Happy Birthday Graeme Bear!
Love you mostest!
Mom
Mothers Day Gift Ideas
Mothers Day is just around the corner….This holiday still stings a little. Not really sure why either because my Mom hated getting gifts. She would always say, “Send me a hydrangea or a gift card to get my hair done.” Honestly now I just wish I would of done what she asked instead of tried to do otherwise. That was what she wanted, but I always thought I needed to be creative. Truth is, my mom was stupid simple! Like ridiculously simple and I don’t think I ever honored that because….well….I am not! That is the truth. Now I wish I would have just relished in her simplicity and then it would have alleviated so much stress! Learn from me!
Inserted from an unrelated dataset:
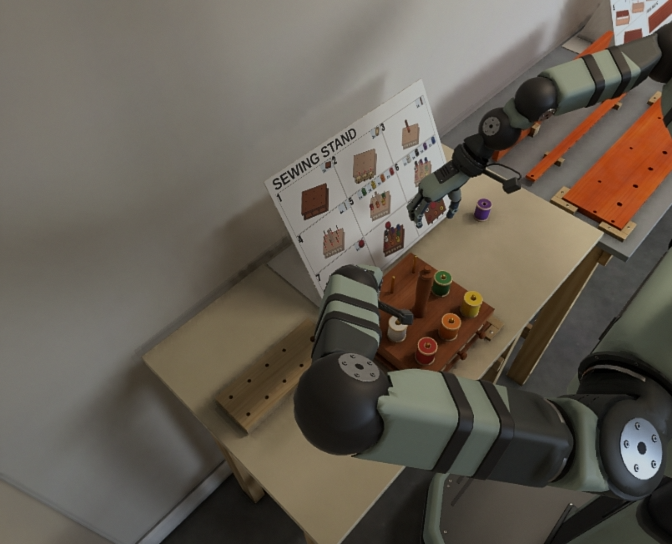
Today I am here to help those of you whose moms might be like me….not simple….does not make them good or bad, just makes them someone who is hard to buy for. It is very ironic for me to write that. Why? Because I use to think my mom was hard to buy for and that was because I was too selfish not to see she was really simple and wanted just what she asked for… a phone call, a card, and time. That is all…..nothing big, unique, spectactular, or god forbid something she would have to dust! That makes me giggle but it is so true! So today I am bringing ideas to you especially if your mom is like me and likes thought out gifts. If she is not get her, her favorite flower, a card, a phone call, a framed picture, a gift card for a mani/pedi, or her hair. She will love it! Trust me…..but most importantly if you can, give her the gift of your presence. I so wish I could.
These are some of her amazing earrings…I have the rainbow hoops and love them!
Jewelry! Jewelry is always a good go to! I have two sources that I love! One is a personal friend and her jewelry is delicate and precious and the other designer I do not know, but I love the sentiment behind her pieces. Check these girls out! I promise you can’t go wrong and you might even find something for yourself.
First up the amazing Jennifer Porter. Now Jennifer’s pieces are unique and very classy. They are simple and pieces you can wear everyday. I love how delicate they look, but how amazingly sturdy they are. I wear my heart necklace ALL the time to remind me of Worthy Heart and my purpose. I have beautiful rainbow hoops which are multi colored sapphires, in honor of my beautiful boy JP and to remind me of God’s promise. I got these as a gift from two VERY special people in my life, Elizabeth and Corinne, and I wear them everyday. Jennifer does not have a website, but if you are on instagram I HIGHLY encourage you to go check her out @jenniferporterjewelry She is out of California, but if you live in Dallas, rumor has it she will be here in May before Mother’s Day. If you would like to go see her jewelry in person send me a private message and I will see what I can arrange. She has also generously offered my readers a discount code of 10% off if you mention WORTHY HEART! So go take a look and get you, your mom, and your friend a unique, beautiful, thoughtful, piece! Everyone wins!
This is my heart necklace that I wear everday all day and all night and everywhere! I love it so much!
For my more sentimental mommies. Lisa Leonard Design is your girl. I have a number of her pieces as well and each one represents something about my kids, from their names to their birthstones, to sentimental stories that only I would understand. If your mom is sentimental and likes jewelry I highly suggest you taking a look at this gal. Each piece is simple and can be worn with jeans or your little black dress. The nice thing is, no matter how you are dressed, you are always wearing a piece of your heart!
Some of my favorites! Each ring represents each one of my children. The gold one with diamonds in our precious baby in heaven.